其二,韩文提出将纸质档案中心与电子档案中心、数据库档案中心分开以分别用来存储不同载体的档案。国家档案局发布的《归档文件整理规则》(DA/T22-2015)要求:“归档文件整理应遵循文件的形成规律,保持文件之间的有机联系;应区分不同价值,便于保管和利用;应符合文档一体化管理要求,便于计算机管理或计算机辅助管理;应保证纸质文件和电子文件整理协调统一。”由此可见,应对纸质档案、电子档案和数据库档案进行统一协调管理,而非分开保管,分别设置不同的存储空间对其进行保存有违档案整理规则,尤其是不利于维护档案的完整。此外,两位作者引入了“二级空间概念”,但是在笔者看来,“二级空间”比较繁琐,会加大档案工作者的工作量。
其三,韩文在“档案中心”的设计中提出了“参与档案生成”的设想,笔者认为这一说法存在理想化倾向。根据文件生命周期理论,文件形成阶段是由文书人员负责,现行阶段由业务人员管理,半现行阶段由档案室或文件中心人员管理,非现行阶段由档案馆专门人员管理。由此可见,文件在不同阶段的管理主体和场所是不同的。我国档案馆所接收的是处于文件生命周期后两个阶段即半现行期和非现行期的文件,前两个阶段主要由文书人员或业务人员负责管理,并且当前我国档案馆对档案的管理主要是载体管理,对于现行文件的生成和运用只能提供一些建议和指导,不可越俎代庖。此外,对文件从生成到归档保存的过程进行全程管理和前端控制固然有利于维护档案的真实性、完整性,但是,前端控制的主要任务并不是直接参与档案的生成,尤其是对于内容形成的干涉。“前端控制”主要针对的是电子文件的管理,要求对文件从形成一直到归档整个过程给予通盘规划,把可能预先设定的管理功能纳入系统之中,并在文件形成和维护阶段进行监督。其核心是一种“整体规划、业务环节提前、全过程监控”的理念。前端控制强调的是把原来后端的某些行为移置前端,而非参与档案的生成。
3.2设计存在浪费资源之嫌
我国档案馆的资金支出范围较为广泛,涉及到方方面面,但是档案馆经费毕竟有限且须专款专用,而“零库存”档案馆的设计是一个非常庞大的工程,它的实现需要大量的人力、物力和财力投入,实现难度大。此外,该设计存在资源浪费之嫌,例如“零库存”档案馆中“智慧档案馆联动利用模式”的设计,需要馆际、馆室、馆社等的资源整合,无论是在技术上还是具體工作上,都将花费很高的成本。再者,“档案馆”中“免费班车”的设计也较为浪费资源。为了便于提供利用,许多档案馆如上海浦东档案馆、广东东莞市档案馆等均位于交通便利、人流量较大的城市中心地带。在我国档案馆建设的选址中,交通因素是一个非常重要因素,由此一来,设置“免费班车”就显得多此一举了。

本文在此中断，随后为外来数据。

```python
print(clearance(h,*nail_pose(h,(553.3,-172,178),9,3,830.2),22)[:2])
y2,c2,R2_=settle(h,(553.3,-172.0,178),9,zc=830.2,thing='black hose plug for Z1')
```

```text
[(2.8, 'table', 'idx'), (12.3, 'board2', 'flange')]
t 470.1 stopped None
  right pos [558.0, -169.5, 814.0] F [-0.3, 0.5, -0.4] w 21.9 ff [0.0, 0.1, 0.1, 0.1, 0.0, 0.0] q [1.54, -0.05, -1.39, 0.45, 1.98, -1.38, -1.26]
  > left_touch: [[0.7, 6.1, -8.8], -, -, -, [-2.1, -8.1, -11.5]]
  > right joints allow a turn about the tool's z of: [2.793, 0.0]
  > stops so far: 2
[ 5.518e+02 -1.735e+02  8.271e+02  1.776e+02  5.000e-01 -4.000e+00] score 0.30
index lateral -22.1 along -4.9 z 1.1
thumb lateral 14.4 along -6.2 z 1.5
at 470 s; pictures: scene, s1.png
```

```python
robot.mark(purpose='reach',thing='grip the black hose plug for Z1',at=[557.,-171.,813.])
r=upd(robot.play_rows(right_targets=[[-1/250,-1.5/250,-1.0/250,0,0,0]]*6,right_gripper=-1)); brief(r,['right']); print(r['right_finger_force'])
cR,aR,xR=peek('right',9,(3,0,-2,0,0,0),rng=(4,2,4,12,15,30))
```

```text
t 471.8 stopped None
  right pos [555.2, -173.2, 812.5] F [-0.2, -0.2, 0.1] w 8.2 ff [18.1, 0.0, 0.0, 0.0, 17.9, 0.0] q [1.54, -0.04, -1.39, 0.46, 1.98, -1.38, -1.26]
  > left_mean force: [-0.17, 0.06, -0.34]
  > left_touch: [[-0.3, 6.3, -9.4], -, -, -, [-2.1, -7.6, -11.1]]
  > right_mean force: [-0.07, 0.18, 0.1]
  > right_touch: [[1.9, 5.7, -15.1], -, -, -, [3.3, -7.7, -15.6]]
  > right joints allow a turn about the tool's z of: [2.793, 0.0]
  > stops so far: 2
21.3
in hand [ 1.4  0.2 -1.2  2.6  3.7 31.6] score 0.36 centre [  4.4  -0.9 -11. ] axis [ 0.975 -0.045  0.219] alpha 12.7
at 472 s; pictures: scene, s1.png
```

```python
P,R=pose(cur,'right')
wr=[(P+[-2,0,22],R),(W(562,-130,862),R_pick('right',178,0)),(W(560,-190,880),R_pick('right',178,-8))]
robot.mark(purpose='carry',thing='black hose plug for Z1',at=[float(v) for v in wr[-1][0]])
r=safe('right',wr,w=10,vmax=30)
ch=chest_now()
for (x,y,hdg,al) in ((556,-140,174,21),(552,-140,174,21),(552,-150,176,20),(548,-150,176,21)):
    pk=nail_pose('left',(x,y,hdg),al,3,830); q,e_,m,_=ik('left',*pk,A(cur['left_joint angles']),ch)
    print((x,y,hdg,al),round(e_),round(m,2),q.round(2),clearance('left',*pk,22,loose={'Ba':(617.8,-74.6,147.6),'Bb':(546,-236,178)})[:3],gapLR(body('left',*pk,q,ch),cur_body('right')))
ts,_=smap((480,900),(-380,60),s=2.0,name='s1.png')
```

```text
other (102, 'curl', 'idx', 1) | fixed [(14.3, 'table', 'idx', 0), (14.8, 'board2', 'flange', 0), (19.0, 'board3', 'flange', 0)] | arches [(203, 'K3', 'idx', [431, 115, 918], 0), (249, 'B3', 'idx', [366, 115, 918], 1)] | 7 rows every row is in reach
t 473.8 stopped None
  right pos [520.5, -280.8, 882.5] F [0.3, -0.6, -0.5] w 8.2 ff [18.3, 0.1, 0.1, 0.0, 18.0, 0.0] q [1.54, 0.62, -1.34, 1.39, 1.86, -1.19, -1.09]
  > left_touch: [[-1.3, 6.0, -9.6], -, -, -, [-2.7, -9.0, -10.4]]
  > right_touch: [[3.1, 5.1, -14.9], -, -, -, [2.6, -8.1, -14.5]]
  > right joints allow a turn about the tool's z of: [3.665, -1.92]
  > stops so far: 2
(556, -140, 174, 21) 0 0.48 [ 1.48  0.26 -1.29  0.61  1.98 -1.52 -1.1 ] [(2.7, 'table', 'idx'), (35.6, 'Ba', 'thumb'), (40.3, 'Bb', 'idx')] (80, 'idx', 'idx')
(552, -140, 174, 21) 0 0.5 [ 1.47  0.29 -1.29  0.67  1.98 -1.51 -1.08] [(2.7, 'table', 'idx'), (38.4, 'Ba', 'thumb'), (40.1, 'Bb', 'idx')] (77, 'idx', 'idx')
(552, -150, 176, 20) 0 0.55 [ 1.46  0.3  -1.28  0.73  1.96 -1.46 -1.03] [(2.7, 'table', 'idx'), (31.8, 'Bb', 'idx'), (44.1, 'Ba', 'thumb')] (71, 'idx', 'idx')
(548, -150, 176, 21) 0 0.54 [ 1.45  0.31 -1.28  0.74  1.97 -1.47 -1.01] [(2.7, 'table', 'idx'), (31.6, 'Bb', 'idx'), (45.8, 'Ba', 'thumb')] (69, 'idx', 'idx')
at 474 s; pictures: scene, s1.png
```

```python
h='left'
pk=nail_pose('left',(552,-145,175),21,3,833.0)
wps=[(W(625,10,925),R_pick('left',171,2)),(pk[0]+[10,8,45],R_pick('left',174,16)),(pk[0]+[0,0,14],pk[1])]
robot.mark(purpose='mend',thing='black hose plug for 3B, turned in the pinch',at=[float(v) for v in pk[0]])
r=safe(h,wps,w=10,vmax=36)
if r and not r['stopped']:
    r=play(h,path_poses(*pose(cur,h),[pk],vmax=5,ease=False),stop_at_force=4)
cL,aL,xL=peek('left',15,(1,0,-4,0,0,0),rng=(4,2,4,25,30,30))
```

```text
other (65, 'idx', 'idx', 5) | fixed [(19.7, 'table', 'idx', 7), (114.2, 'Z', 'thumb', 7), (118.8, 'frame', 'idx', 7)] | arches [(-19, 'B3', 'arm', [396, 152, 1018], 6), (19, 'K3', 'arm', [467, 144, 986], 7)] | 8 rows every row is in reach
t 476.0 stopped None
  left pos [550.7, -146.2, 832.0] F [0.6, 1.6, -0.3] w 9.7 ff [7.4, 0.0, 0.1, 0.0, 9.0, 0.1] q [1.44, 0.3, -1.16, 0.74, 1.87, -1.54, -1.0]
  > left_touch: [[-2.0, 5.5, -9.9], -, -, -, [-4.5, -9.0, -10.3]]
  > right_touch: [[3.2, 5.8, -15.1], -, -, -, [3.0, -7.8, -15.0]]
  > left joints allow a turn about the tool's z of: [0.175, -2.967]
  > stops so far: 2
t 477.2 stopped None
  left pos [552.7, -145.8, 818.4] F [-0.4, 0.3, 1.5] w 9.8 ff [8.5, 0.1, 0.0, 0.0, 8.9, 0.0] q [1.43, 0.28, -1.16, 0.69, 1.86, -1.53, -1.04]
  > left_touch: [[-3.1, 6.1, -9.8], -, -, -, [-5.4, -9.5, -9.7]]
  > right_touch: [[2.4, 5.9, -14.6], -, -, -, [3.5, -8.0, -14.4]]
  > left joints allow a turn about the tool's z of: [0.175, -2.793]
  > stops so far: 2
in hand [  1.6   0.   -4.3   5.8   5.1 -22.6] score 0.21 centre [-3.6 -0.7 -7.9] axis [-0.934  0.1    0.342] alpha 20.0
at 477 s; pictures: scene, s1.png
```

综合以上分析,笔者认为,将工商业领域中的“零库存”理念引入档案管理领域不符合档案管理理念和档案管理体制,“零库存”档案馆的设计存在一定的理想化倾向。笔者认为,在档案学跨学科研究中,相关学者应对引用的理论、观点和方法等进行全面的把握,在此基础上,还应结合档案事业的实际情况,深入分析所应用理念、观点和方法的适用性。韩文的两位作者将“零库存”理念强行引入档案领域,且并未对其进行深入分析,从而造成了“零库存”档案馆设计的片面化和理想化。在大数据时代,虽然我国档案事业应该紧随时代的发展、适应时代的要求有所创新和改进,但是我国档案管理要求与工商业中“零库存”的管理理念毕竟存在较大差异,所以应用“零库存”理念时需要慎重考虑。